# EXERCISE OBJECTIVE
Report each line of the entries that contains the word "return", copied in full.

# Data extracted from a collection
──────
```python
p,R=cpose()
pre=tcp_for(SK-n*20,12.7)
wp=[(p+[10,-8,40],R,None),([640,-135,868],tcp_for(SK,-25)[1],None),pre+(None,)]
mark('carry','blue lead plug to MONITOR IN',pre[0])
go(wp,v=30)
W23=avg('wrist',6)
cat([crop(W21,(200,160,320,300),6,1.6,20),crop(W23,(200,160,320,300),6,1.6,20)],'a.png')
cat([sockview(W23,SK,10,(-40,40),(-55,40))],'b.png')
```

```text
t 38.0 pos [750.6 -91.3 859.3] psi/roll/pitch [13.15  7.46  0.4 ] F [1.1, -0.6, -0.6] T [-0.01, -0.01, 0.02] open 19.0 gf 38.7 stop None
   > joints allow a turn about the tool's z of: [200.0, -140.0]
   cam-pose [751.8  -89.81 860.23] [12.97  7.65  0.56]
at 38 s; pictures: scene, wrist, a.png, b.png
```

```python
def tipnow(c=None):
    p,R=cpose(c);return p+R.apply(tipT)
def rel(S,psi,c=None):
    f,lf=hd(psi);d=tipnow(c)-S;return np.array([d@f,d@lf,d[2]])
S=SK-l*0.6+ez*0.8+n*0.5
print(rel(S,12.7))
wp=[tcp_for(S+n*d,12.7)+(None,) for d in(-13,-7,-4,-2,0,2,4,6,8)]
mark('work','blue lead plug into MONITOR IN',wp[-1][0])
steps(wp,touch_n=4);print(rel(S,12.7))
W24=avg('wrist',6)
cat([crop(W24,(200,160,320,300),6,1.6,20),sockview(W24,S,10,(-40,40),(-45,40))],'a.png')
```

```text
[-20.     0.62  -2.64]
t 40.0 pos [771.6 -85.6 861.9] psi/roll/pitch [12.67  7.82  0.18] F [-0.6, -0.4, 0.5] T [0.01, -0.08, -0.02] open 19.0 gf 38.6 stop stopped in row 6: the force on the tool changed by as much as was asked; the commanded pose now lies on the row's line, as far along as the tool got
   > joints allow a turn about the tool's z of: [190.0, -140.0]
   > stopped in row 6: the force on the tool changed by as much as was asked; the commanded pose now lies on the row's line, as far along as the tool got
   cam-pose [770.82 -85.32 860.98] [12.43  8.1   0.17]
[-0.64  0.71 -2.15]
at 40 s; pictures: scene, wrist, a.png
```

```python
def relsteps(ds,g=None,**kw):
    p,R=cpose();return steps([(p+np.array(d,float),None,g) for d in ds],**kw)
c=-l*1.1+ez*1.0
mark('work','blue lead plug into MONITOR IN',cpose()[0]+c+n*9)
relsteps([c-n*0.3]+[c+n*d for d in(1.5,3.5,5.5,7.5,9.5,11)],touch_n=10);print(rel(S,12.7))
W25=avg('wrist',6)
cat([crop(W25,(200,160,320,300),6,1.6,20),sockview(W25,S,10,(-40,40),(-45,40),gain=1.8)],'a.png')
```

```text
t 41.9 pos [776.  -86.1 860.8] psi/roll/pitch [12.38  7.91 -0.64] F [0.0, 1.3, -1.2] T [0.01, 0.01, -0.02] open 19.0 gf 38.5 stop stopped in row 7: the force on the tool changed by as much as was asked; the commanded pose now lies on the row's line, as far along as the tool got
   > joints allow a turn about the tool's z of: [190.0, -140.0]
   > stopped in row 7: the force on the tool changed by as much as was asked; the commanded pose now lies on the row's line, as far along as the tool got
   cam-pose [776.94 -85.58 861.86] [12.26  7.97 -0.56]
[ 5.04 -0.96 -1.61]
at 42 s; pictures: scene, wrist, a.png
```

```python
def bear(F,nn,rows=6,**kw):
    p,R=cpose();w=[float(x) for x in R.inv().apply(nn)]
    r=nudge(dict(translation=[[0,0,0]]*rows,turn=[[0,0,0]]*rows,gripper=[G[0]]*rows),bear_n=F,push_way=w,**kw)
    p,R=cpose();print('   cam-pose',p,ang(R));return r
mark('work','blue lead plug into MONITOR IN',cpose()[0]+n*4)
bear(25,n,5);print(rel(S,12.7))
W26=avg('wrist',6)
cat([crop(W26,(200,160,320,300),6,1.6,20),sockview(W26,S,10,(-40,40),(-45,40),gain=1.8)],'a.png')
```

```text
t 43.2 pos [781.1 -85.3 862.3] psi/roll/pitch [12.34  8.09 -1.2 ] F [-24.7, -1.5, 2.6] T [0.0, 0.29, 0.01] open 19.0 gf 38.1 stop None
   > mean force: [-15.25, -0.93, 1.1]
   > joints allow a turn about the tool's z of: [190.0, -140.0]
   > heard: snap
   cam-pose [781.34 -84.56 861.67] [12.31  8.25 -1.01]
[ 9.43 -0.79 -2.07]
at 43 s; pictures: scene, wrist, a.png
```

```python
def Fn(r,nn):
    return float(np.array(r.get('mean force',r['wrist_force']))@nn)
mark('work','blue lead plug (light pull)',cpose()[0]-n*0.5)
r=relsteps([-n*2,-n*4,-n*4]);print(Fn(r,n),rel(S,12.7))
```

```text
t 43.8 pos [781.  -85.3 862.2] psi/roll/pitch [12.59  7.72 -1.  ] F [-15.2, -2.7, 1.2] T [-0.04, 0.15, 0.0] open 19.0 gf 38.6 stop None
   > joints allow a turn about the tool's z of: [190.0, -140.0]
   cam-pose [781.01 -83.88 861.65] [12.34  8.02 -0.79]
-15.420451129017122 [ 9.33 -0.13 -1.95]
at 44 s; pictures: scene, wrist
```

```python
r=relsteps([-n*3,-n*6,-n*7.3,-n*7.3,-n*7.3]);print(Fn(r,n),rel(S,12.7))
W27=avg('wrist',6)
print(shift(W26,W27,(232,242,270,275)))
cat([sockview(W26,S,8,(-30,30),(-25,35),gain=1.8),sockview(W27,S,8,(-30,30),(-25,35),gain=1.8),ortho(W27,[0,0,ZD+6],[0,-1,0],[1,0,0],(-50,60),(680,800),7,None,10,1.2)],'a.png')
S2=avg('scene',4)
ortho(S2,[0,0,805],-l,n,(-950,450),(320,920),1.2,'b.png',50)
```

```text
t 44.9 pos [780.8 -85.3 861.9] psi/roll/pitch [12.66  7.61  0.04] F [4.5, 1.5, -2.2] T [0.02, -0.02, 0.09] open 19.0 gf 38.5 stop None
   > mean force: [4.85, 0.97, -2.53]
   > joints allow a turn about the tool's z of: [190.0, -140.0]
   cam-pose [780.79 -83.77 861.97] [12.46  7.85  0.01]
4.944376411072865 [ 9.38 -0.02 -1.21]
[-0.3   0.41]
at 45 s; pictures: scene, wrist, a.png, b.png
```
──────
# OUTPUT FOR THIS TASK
    p,R=cpose(c);return p+R.apply(tipT)
    f,lf=hd(psi);d=tipnow(c)-S;return np.array([d@f,d@lf,d[2]])
    p,R=cpose();return steps([(p+np.array(d,float),None,g) for d in ds],**kw)
    p,R=cpose();print('   cam-pose',p,ang(R));return r
    return float(np.array(r.get('mean force',r['wrist_force']))@nn)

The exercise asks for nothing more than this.